Ben, Nefes Merih'tim... Adımı, Dünyaya geldiğim  gün annemin katili olduğum için, Babamın daha üç haftalık bir bebekken çöp torbasına koyup çöp bidonun önüne attığında,  hayatta kalmayı başardığım  için vermişlerdi.

Nefessiz bir dünyada, nefes almayı bırakmadığım için.

Annesinin katili küçük  kızdım. Babasının neftet ettiğini bir cani, şimdi yine mi katil  olacaktım? "Ben katil değilim." diyerek  çığlık  çığlığa  bağırmaya başladığımda yüzüm kan kokan bir göğsün  üstüne bastırıldı. Kolları  sırtımı sardı ve o iğrenç kokunun altında kendine  has kokusunu duyumsamaya başladığımda hıçkırarak  "Ne olur." diye fısıldadım. "Ne olur bizi  bu cehennemden kurtar. Ben katil değilim. Değilim."

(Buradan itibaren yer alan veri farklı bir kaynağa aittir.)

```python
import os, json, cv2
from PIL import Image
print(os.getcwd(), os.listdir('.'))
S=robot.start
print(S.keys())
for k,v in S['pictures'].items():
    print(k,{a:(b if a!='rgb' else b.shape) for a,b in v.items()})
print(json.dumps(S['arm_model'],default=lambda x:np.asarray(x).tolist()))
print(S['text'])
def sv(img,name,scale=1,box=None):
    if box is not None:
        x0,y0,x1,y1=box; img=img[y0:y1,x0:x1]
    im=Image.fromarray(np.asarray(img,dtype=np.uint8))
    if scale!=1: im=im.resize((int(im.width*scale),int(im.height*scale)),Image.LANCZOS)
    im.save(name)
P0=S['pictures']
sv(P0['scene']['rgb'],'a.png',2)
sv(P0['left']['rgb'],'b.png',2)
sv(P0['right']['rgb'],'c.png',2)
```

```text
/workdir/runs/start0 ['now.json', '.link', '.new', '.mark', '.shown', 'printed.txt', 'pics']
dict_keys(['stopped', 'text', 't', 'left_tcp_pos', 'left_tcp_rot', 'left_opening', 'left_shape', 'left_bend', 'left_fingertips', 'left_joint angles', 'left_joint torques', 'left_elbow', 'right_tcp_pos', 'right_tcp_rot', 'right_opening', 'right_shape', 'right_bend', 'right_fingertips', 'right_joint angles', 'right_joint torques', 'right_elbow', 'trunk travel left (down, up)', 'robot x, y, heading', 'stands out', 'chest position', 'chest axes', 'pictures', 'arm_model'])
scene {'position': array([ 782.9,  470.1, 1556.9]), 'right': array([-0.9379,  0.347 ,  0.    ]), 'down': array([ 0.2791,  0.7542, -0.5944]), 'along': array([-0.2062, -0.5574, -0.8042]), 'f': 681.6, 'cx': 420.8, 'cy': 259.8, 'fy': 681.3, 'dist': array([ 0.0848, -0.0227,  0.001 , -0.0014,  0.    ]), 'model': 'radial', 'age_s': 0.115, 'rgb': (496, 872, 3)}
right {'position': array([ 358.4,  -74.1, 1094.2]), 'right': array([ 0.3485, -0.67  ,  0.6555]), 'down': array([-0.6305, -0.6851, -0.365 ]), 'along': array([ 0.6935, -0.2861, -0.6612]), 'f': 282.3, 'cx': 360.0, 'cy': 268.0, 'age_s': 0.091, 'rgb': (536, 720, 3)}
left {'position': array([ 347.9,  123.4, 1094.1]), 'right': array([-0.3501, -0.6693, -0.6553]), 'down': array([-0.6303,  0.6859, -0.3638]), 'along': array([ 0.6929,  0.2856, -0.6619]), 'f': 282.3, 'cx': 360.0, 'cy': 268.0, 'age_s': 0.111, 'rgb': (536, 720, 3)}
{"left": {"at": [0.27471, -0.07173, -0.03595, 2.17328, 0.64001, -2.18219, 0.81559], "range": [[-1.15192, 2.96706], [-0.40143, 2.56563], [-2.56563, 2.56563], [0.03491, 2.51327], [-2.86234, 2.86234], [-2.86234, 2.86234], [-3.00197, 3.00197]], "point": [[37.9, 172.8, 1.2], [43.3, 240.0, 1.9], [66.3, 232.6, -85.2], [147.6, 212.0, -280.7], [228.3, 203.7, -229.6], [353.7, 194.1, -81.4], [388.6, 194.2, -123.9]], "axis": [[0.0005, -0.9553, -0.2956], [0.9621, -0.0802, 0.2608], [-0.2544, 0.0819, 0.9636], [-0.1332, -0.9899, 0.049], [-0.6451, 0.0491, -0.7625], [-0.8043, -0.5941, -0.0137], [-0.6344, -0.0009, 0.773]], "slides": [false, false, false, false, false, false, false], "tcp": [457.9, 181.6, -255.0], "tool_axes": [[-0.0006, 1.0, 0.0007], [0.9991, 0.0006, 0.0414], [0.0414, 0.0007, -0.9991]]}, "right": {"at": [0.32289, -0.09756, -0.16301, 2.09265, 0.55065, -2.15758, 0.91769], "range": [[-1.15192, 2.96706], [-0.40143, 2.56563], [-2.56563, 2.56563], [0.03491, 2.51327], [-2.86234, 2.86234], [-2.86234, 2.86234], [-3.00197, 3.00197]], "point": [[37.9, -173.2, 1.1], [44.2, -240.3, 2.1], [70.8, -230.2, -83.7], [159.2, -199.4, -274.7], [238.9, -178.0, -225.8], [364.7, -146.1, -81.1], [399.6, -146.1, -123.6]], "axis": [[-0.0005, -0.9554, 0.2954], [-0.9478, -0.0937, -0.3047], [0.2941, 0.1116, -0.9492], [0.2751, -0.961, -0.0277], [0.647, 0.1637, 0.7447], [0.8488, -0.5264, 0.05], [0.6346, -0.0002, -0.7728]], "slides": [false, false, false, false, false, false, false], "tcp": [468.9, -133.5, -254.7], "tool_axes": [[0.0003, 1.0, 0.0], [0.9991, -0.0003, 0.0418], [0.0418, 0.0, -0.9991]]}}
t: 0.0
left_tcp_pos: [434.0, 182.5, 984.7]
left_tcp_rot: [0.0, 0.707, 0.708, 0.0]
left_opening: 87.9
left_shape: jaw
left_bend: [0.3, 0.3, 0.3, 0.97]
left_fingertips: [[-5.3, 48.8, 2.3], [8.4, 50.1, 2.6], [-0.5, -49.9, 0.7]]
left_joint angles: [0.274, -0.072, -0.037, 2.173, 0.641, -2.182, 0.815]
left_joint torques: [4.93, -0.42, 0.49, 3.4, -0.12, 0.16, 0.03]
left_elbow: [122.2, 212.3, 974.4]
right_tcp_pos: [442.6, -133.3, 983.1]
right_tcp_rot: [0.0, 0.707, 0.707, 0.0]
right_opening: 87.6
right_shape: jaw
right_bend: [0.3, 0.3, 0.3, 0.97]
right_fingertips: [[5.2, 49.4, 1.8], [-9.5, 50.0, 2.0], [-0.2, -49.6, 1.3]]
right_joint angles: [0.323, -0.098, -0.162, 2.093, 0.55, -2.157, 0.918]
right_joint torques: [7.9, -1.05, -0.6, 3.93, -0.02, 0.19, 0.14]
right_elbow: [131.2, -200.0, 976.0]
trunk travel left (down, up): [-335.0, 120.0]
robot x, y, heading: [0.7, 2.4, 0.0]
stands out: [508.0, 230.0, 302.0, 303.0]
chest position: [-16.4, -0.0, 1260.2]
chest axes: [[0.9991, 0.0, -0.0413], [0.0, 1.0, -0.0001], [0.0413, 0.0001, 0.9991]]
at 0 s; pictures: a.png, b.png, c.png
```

"Şıtt." dedi. Sessiz ve yanıltıcı bir sakinlikle. "Bu cehennemde  beraber savaşacağız." Baraber, adını bile bilmediğim  bir katil adayıyla mı mücadele edecektim. Ederdim. Çünkü  buna mecburdum. "Sana nasıl güveneceğim?"

"Güvenemezsin."

"Peki sen bana nasıl güveneceksin?"

"Güvenmeyeceğim."

Bir kabusun içinde başka bir kabusa uyandığımda, üzerimize çöken tehlikeyle sığındığım adama baktım. Boynuna yükselen  ateş dövmesine, kaşının üzerindeki yaraya, anlına düşen bir kaç tutama ve gözlerinde puslanan o ölümcül  ifadeye.

"Seninleyim." dedim tüm karmaşaya  rağmen.

"Benimlesin." dedi o da. Bir savaşın ilk bombası  o an çekildi, üzerime düşen felakeketten arda kalan iki yabancıydık fakat  birbirimize güvenmekten başka seçeceğimiz yoktu.

"İnsanlar ölür fakat deliller ölmez." dediğinde  sertçe yutkunarak  ona daha çok sığındım. Deliller ölmez ama insanlar ölür. Katillerde, masumlarda ama izler asla silinmezdi.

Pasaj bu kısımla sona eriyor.